Entonces cuando entró a la nacho, se encontró con un mundo muy diferente al que había conocido hasta ahí. Las primeras veces que nos reuníamos, comprábamos brandy Napoleón y en algún momento empezó a rodar un bareto de marihuana… todo esto para él era nuevo, tocaba rogarle para que se tomara un trago y la primera vez que fumó marihuana se pegó una vomitada tenaz y casi se nos muere. Sin embargo, poco a poco fue cogiendo gusto a la vaina y ya después tomaba a la par que el resto; también comenzó con la lectura, el otro vicio que le habría de consumir los días. No sé si fue con Borges o Cortázar, lo cierto es que el pelao se empezó a encarretar con la lectura. Empezó a leer lo que se le atravesaba y como en el grupo había varios lectores duros, pues no faltaba quien le aconsejaba. De ahí conoció a Andrés Caicedo, Castaneda y su Don Juan, Vasconcelos, Herman Hess, Kundera…

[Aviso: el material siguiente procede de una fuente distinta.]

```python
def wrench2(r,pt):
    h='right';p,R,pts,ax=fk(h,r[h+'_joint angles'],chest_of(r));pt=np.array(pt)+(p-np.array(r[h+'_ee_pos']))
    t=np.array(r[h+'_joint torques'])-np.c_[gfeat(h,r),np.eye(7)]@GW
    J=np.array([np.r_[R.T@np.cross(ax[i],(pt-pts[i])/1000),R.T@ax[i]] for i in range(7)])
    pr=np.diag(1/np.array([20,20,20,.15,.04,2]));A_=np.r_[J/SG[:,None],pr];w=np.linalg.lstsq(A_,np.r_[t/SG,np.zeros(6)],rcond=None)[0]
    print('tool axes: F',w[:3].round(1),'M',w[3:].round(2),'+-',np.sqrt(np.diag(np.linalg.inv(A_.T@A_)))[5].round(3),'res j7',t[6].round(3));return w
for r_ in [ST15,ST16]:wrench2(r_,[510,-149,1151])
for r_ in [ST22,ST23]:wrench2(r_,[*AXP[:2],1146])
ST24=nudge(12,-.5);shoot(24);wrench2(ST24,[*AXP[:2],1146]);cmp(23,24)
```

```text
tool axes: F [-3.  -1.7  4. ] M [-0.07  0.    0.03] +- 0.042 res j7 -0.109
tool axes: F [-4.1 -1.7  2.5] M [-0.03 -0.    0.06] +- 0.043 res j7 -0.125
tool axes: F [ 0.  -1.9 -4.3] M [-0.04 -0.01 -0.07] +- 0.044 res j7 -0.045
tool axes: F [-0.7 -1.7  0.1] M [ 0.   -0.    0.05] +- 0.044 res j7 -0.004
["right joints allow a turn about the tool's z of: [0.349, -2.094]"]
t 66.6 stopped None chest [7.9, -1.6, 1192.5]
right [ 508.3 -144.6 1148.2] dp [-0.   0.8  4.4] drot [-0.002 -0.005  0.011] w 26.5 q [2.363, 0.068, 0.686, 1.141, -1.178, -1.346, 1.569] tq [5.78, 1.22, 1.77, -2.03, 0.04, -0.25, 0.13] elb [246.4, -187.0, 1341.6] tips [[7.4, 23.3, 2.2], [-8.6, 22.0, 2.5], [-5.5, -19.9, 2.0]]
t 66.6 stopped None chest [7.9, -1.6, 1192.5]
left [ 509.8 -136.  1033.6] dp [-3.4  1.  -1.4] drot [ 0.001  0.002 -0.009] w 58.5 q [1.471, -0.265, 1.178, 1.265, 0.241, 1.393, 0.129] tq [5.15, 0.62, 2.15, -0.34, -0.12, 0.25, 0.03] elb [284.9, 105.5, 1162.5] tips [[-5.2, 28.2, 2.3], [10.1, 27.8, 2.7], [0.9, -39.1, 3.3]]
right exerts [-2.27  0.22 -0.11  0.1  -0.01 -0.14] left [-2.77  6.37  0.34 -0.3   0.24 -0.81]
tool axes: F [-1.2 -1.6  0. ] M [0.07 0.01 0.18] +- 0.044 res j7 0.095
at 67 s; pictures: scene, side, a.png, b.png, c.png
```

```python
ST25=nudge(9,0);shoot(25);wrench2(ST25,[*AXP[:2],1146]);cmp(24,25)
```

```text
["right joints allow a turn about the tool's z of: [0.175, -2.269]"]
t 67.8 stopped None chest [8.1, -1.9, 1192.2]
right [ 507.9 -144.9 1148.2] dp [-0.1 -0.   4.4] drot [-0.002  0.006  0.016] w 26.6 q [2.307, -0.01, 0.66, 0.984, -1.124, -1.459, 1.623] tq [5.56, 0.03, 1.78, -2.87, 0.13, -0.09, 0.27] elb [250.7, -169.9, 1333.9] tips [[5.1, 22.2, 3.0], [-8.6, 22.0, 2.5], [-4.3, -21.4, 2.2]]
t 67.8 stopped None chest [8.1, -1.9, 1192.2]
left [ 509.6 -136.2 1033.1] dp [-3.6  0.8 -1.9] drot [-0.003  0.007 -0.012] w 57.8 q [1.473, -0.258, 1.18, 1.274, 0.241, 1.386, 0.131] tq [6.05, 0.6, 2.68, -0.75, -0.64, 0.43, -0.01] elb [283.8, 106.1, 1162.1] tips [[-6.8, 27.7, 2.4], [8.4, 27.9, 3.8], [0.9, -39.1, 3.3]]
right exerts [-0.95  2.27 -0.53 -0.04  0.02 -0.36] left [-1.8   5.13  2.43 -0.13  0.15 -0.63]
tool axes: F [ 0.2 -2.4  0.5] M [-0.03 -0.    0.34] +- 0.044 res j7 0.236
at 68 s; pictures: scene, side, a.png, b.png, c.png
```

Todo esto, libros, trago y marihuana, como en una avalancha se lo llevaron por delante. Y si a esto le sumamos la desintegración familiar, ya que a su familia le dieron la visa para vivir en Estados Unidos y él por solidaridad con Juan Carlos su hermano mayor decidió no arrancar, sino quedarse en medio de un mundo que estaba apenas descubriendo, de repente se encontró viviendo con su hermano y con la libertad que nunca había tenido, rodeado de amigos, que, para ese entonces, vivíamos la justificación para el ocio que resulta ser estudiar en una universidad pública.
Ahora llego a visitarlo de cuando en cuando, en su castillo del quinto piso. Su hermano un día también viajó y finalmente quedó solo, en medio de arrumes de libros, recortes de periódico que pega en la pared, figuras de origami y un estante que hizo con los empaques Tetrapak de cuartos de aguardiente néctar. Ya de los muebles queda poco, una silla vieja sobreviviente de una sala setentera, un asiento en forma de elefante, una mesa que esta repleta de apuntes y dibujos inconclusos y un radio despertador. Me dice que tiene problemas con la cisterna del baño y no ha podido arreglarla, me ofrece un tinto y yo me siento en la silla a mirar un libro que es su guía desde hace muchos años, el I Chin.
En contraste con su descuido personal, tiene unas medias muy rotas y un pantalón de sudadera viejo, mantiene un orden casi impecable, todo lo tiene clasificado y utiliza clips para coger las hojas de lo que escribe o lee. Con el tinto me trae un tema que cada vez que vengo, lo comenta como si fuera la primera vez:
— Digamos que el primer motivo mío fue religioso, porque la verdad tenía que decirle a este bendito universo cuál es la cosa con este desorden de todos los días. Si el Feng Shui dice que son cinco elementos, pues cinco elementos tienen que haber en la sociedad, entonces digamos que un religioso puede terminar en esto, un economista puede terminar en esto, o un estudiante de diseño gráfico. Yo soy un poco los dos, en cuanto religioso y en cuanto diseñador gráfico…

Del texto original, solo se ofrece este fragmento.